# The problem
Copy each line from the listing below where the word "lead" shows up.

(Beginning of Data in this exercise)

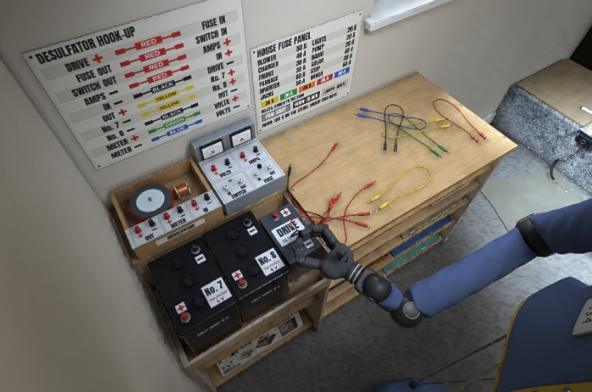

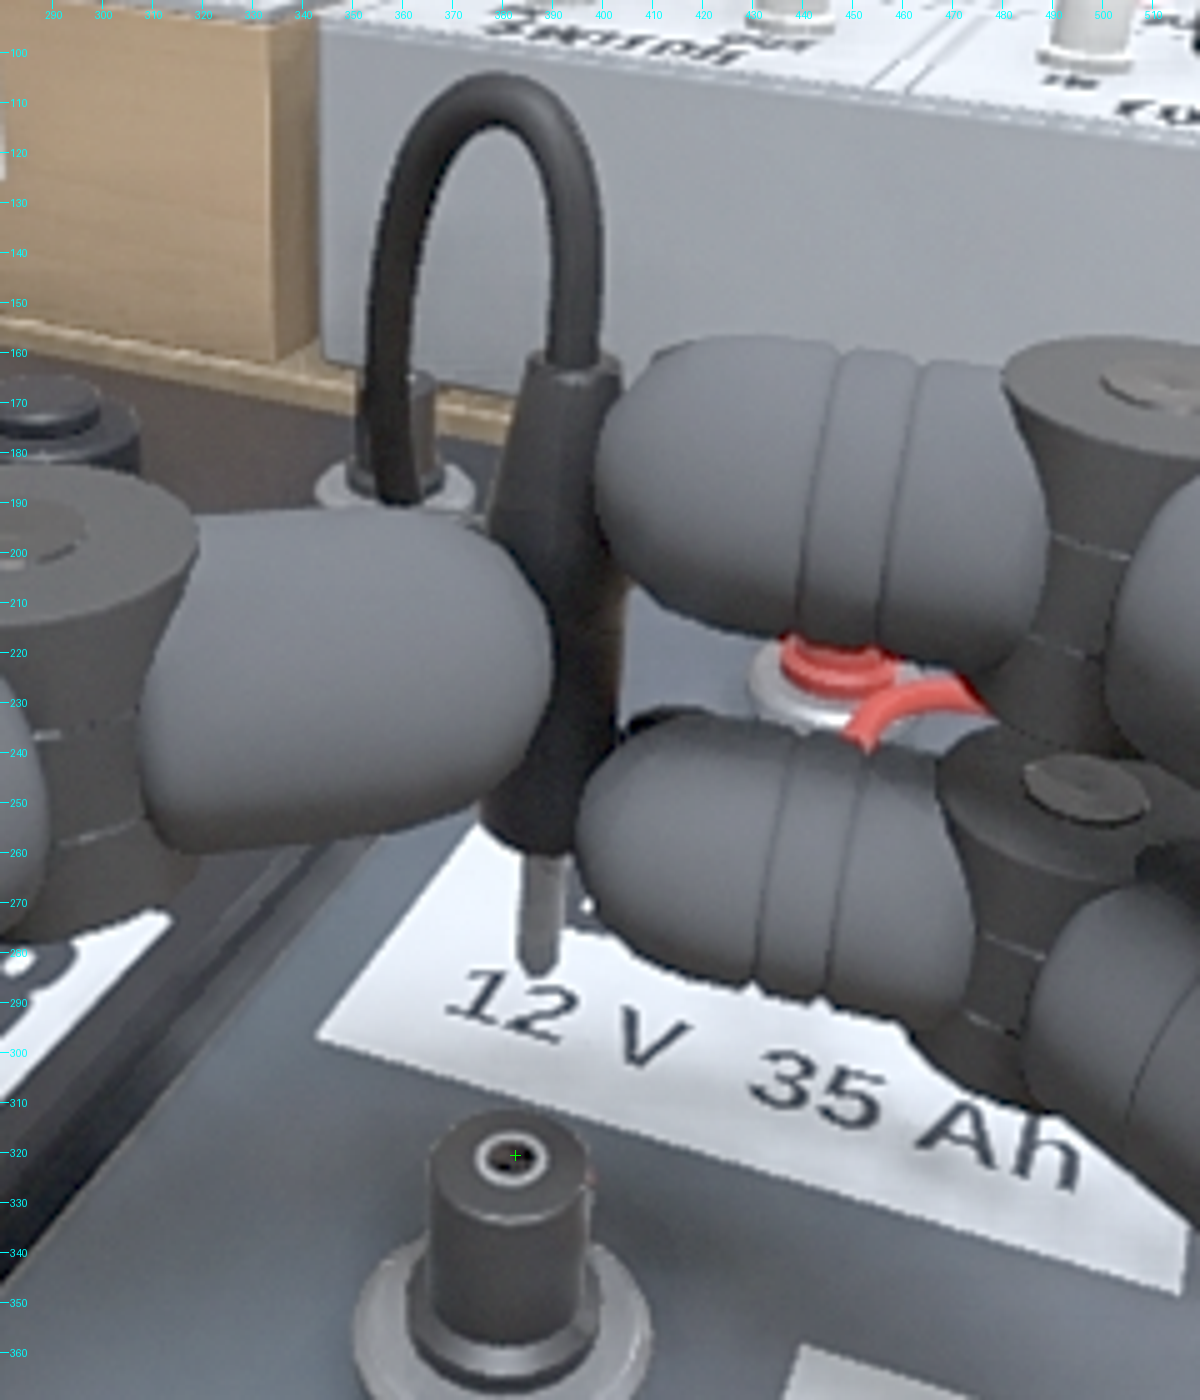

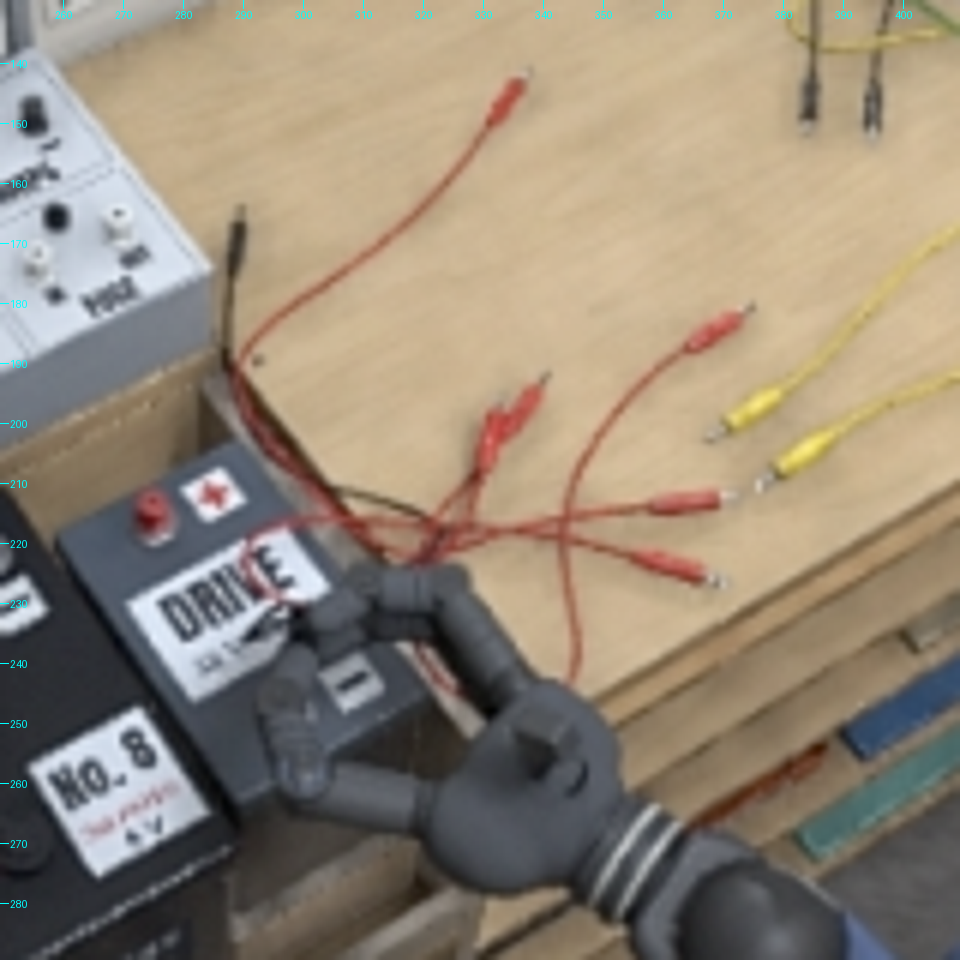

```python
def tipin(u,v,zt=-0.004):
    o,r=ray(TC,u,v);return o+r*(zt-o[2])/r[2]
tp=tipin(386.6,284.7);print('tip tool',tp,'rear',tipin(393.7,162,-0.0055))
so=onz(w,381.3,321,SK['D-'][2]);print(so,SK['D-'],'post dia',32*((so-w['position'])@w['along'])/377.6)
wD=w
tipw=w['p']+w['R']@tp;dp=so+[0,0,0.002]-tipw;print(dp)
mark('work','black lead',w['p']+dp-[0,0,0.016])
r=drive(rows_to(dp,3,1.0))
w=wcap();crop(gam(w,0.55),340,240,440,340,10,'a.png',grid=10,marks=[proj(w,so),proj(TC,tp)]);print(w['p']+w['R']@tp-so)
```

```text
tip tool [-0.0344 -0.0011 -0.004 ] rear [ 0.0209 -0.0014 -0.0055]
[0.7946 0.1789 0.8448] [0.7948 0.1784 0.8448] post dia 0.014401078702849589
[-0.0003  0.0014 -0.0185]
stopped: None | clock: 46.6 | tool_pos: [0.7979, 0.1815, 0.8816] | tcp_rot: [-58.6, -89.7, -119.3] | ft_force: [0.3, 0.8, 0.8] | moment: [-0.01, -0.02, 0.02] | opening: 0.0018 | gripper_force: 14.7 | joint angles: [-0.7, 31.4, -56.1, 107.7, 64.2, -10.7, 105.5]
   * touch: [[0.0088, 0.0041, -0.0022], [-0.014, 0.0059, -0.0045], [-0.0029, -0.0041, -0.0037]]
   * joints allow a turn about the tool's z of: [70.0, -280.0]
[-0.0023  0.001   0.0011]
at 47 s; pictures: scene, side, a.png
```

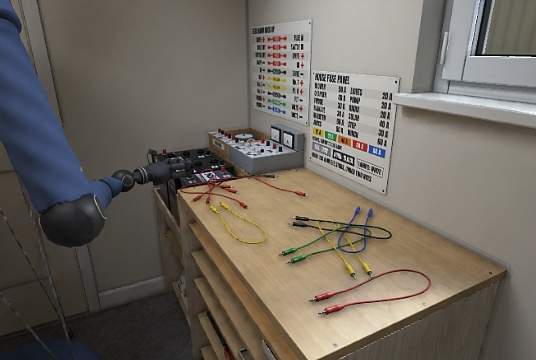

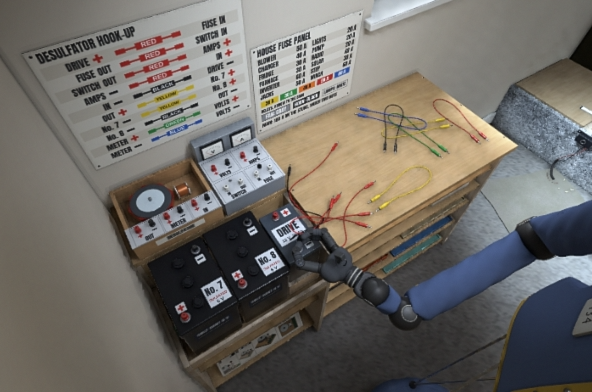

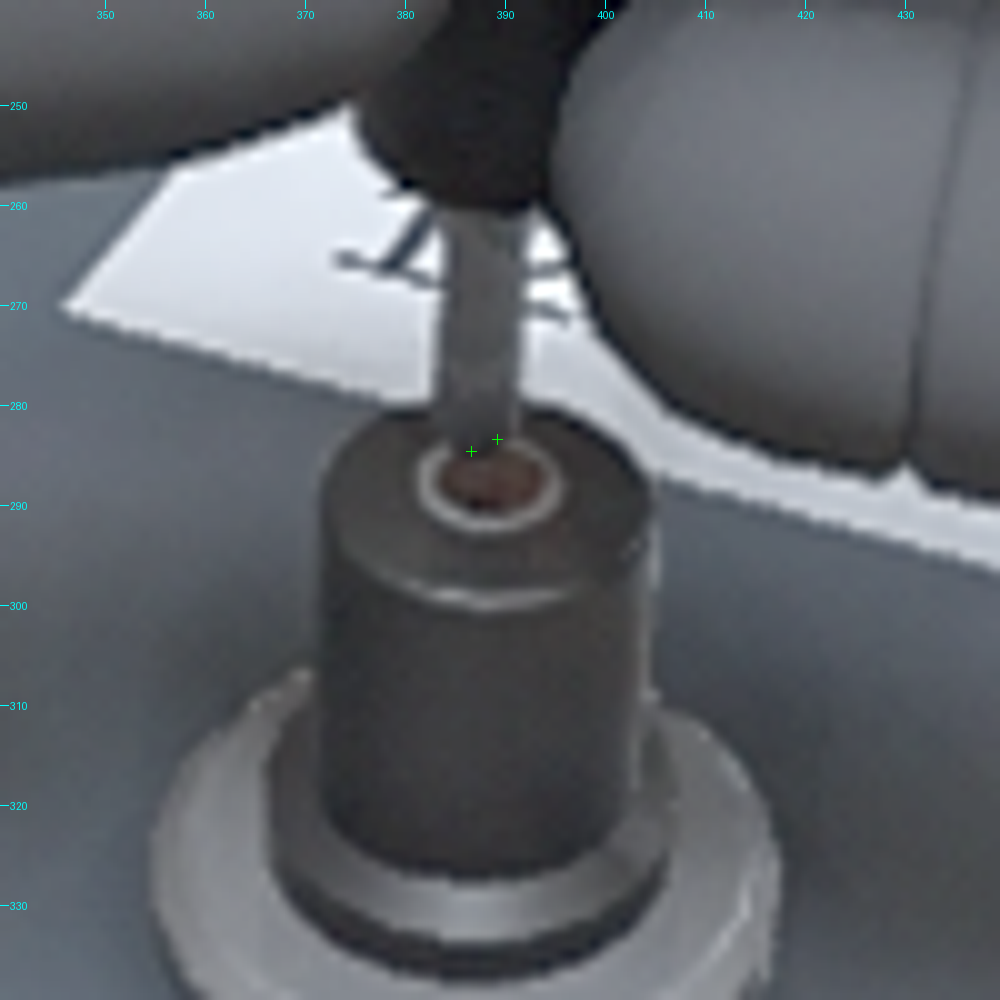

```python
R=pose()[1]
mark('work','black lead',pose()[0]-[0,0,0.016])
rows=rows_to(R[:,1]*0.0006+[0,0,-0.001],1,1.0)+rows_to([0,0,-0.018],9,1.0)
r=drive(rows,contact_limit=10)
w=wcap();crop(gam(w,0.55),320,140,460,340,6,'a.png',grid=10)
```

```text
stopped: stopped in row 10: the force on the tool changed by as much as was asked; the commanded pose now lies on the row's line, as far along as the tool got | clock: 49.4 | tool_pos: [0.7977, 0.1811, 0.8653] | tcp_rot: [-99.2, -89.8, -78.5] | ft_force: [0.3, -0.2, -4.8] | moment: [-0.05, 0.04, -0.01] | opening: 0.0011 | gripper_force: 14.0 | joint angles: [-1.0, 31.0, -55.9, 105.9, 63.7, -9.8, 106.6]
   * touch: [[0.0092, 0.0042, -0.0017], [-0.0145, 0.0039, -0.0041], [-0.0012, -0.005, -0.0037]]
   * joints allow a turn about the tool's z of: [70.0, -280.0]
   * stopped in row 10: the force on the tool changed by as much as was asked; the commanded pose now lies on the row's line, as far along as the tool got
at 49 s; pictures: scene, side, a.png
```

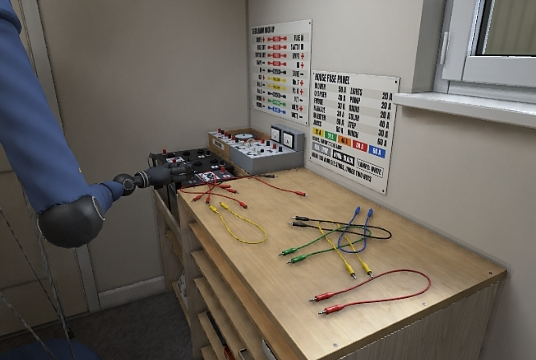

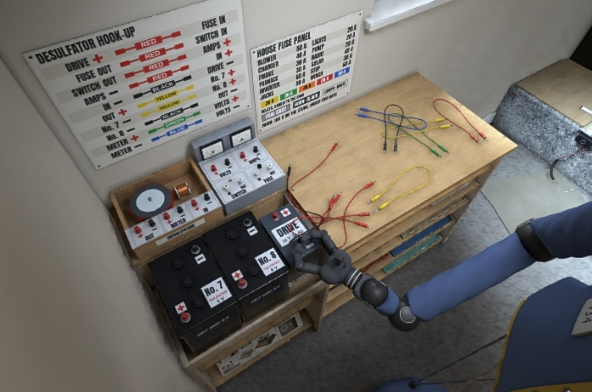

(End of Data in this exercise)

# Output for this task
mark('work','black lead',w['p']+dp-[0,0,0.016])
mark('work','black lead',pose()[0]-[0,0,0.016])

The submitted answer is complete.